Yadong Huang—Transformed skin cells into cells that develop on their own into an interconnected, functional network of brain cells. Such a transformation of cells may lead to better models for studying disease mechanisms and for testing drugs for devastating neurodegenerative conditions such as Alzheimer's disease. In 2018 published an article in Nature Medicine about Apolipoprotein E(apoE) gene expression - pluripotent stem cell cultures from patients with Alzheimer's disease with the APOE-ε4 polymorphism (linked to Alzheimer's) were treated with a “structure corrector” that made the protein expressed similar to that of the APOE-ε3 allele.
Robert “Bob” W. Mahley—Established the importance of the protein apoE while working at the National Institutes of Health (NIH), later making significant contributions to science’s understanding of the critical role that apoE plays in heart disease and Alzheimer's disease.

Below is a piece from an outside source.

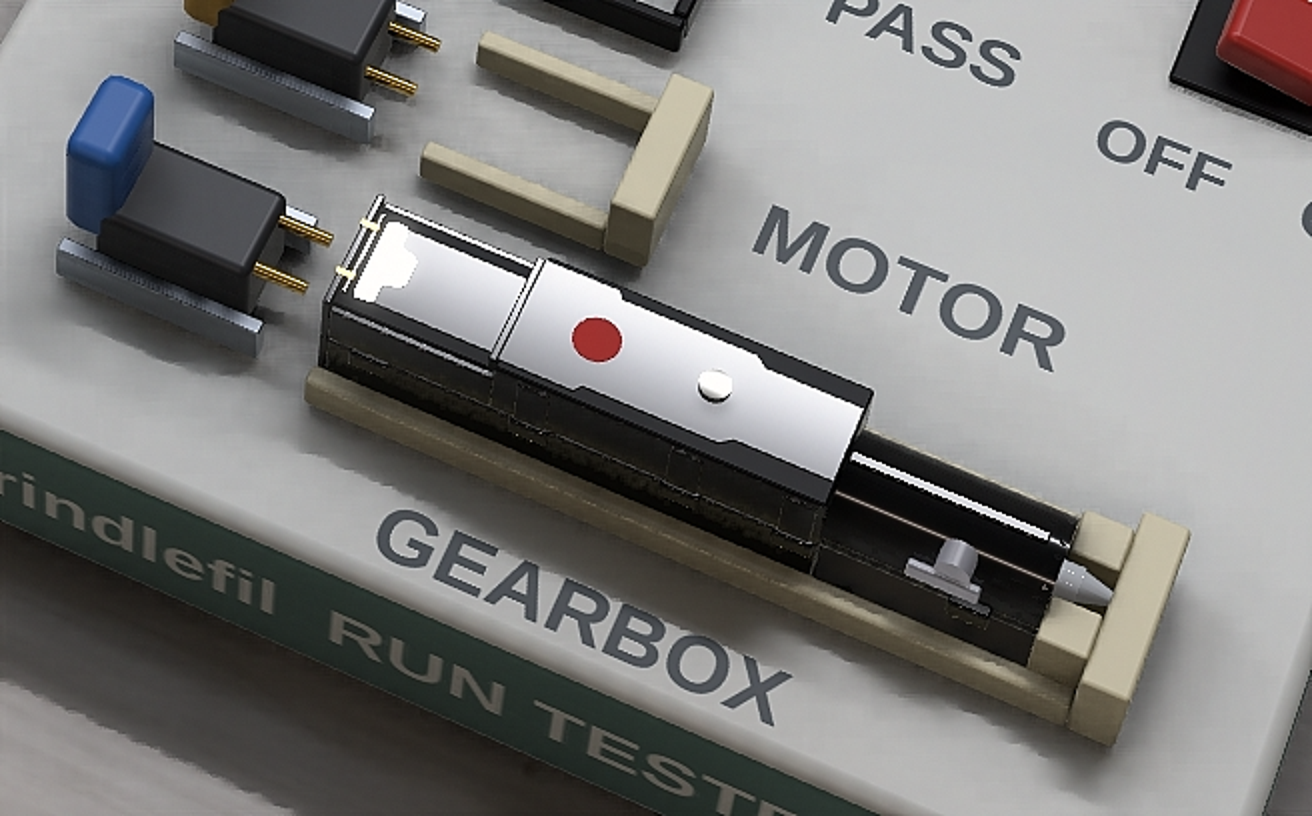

Lennart Mucke—Discovered key mechanisms that underlie the specific dysfunctions in the brains of patients suffering from Alzheimer's disease, and helped identify novel therapeutic strategies to block these disease-causing mechanisms.
Katherine Pollard—Discovered short sequences of human DNA that have evolved rapidly since the human and ape lines diverged millions of years ago. Most of these fast-evolving sequences are genes that actually control other genes nearby. Many are located near genes that are active in the brain, and one appears to have a role in how the wrist and thumb develop in the fetus. These discoveries give us new insight not only into the evolutionary history of our species, but also into how genes control embryonic development—which gets us a step further to unraveling how to interrupt congenital defects.
R. Sanders Williams—While at Duke University, discovered key genes, proteins, and pathways involved in the development and proliferation of cardiac and skeletal muscle cells—giving researchers important insight into how a heart becomes a heart.